Ordem executiva cria mecanismo para punir países que abasteçam Cuba com petróleo, estabelece papel do Departamento de Comércio e do Departamento de Estado, e entra em vigor nesta quinta-feira

O presidente dos Estados Unidos, Donald Trump, declarou emergência nacional contra Cuba e assinou uma ordem que permite impor tarifas a países que, direta ou indiretamente, forneçam petróleo à ilha.

A medida, segundo o governo americano, poderá atingir produtos importados desses países, com base em avaliações de segurança nacional e de política externa, e passa a valer nesta quinta-feira.

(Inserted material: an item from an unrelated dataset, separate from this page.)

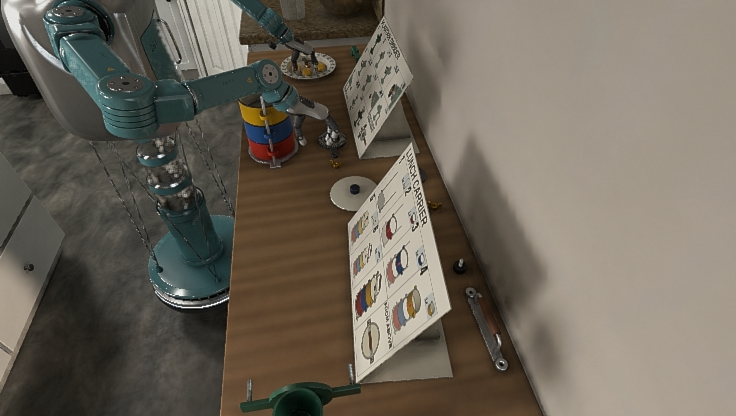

As informações e detalhes sobre prazos, exceções e atribuições dos ministérios foram divulgados pelo governo americano, conforme informação divulgada pelo g1

O que determina a ordem executiva

A ordem, assinada na terça-feira (29), declara situação de emergência em relação a Cuba e cria um mecanismo para aplicar tarifas a países que vendam ou forneçam petróleo à ilha.

Segundo o texto, as tarifas não são automáticas, o Departamento de Comércio ficará responsável por identificar os países que fornecem petróleo a Cuba, enquanto o Departamento de Estado decidirá se e em que nível as tarifas serão aplicadas.

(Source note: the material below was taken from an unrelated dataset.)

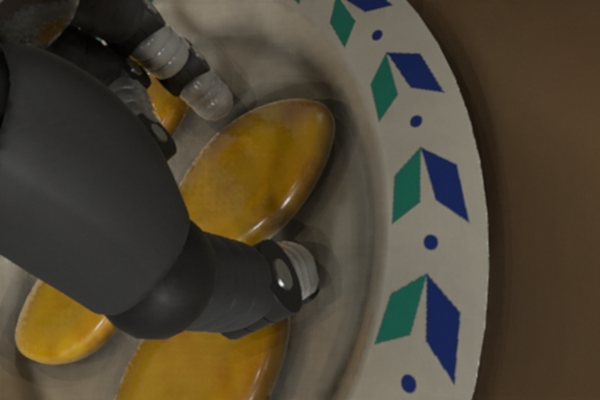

O documento menciona acusações de que o governo cubano mantém vínculos com países e grupos considerados hostis aos EUA, citando Rússia, China, Irã, e os grupos Hamas e Hezbollah, classificados por Washington como terroristas.

Justificativas e trechos da ordem

No texto, o governo norte-americano aponta também violações de direitos humanos e ações que, segundo os EUA, desestabilizam a região.

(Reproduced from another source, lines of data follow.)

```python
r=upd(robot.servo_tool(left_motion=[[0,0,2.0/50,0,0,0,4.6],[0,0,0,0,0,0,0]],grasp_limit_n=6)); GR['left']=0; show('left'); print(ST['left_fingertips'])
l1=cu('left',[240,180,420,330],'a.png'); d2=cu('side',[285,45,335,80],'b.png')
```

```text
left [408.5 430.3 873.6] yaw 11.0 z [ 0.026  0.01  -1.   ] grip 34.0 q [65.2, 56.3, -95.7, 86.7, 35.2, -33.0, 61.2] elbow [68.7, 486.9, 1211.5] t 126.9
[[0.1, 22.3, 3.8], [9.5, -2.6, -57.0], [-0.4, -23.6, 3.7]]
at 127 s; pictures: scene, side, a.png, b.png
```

O trecho da ordem que descreve a posição dos Estados Unidos afirma, na íntegra, “Os Estados Unidos têm tolerância zero para as atrocidades do regime comunista cubano e agirão para proteger a política externa, a segurança nacional e os interesses nacionais”, citação divulgada pelo g1.

Como as tarifas serão aplicadas

O mecanismo exige avaliações técnicas e políticas antes de qualquer sanção econômica, por isso as tarifas dependem de decisões do Departamento de Estado, com apoio do Departamento de Comércio.

O texto prevê ainda que o governo dos EUA poderá endurecer as ações caso países afetados reajam ou adotem retaliações, indicando margem para escalada diplomática e econômica.

Contexto e desdobramentos

Analistas citados pelo g1 observam que o endurecimento do tom de Trump contra Cuba vem desde o início do ano, após uma operação que visou Nicolás Maduro, na Venezuela, e reportagens sobre alternativas para cortar o abastecimento de petróleo a Cuba.

Em 23 de janeiro, o site Politico informou que o presidente vinha estudando um bloqueio naval contra Cuba para impedir a chegada de importações de petróleo, medida que buscaria pressionar por mudança de regime, conforme reportagem mencionada pelo g1.

Uma estratégia parecida foi adotada pelos EUA em dezembro contra a Venezuela, com ações para impedir o trânsito de navios petroleiros alvo de sanções americanas, segundo a mesma cobertura.

A declaração de emergência nacional contra Cuba e a nova autoridade para impor tarifas ampliam as ferramentas de pressão, mas também aumentam o potencial de atrito com aliados e parceiros comerciais que hoje fornecem energia à ilha.